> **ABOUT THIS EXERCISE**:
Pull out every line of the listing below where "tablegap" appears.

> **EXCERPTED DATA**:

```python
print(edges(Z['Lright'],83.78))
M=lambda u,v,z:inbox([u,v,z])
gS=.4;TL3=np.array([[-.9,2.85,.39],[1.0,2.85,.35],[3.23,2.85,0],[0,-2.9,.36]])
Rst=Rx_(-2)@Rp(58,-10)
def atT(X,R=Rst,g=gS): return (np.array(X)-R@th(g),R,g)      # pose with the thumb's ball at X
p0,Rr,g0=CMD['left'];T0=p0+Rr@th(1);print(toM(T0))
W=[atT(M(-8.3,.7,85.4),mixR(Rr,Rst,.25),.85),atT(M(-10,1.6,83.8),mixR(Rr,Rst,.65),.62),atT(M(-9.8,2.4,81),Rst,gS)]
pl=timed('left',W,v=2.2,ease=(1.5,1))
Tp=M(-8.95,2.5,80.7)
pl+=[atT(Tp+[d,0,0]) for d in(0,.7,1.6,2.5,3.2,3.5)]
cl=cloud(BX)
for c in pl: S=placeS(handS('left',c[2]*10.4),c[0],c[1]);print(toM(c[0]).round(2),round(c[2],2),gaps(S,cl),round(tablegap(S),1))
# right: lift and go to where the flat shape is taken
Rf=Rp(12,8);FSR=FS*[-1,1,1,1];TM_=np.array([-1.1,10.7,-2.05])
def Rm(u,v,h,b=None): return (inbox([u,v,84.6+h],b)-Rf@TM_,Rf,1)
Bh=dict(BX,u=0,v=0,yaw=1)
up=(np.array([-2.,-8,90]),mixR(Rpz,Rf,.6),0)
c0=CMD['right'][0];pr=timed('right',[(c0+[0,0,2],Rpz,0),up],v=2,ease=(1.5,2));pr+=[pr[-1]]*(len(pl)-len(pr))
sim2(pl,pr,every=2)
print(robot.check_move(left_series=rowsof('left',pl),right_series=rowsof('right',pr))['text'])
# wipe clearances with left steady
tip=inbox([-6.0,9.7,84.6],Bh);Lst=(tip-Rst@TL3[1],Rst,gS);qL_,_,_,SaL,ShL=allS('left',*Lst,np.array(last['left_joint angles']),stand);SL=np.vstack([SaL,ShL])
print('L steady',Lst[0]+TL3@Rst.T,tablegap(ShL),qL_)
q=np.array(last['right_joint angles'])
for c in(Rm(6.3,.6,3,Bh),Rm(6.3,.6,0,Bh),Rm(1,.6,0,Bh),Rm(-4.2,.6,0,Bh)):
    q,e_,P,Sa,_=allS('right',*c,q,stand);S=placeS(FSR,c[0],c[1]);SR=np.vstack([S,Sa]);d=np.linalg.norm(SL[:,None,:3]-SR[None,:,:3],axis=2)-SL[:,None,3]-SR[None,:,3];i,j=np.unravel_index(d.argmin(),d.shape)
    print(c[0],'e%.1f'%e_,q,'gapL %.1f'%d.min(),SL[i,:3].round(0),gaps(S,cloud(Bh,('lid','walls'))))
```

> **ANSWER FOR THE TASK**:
for c in pl: S=placeS(handS('left',c[2]*10.4),c[0],c[1]);print(toM(c[0]).round(2),round(c[2],2),gaps(S,cl),round(tablegap(S),1))
print('L steady',Lst[0]+TL3@Rst.T,tablegap(ShL),qL_)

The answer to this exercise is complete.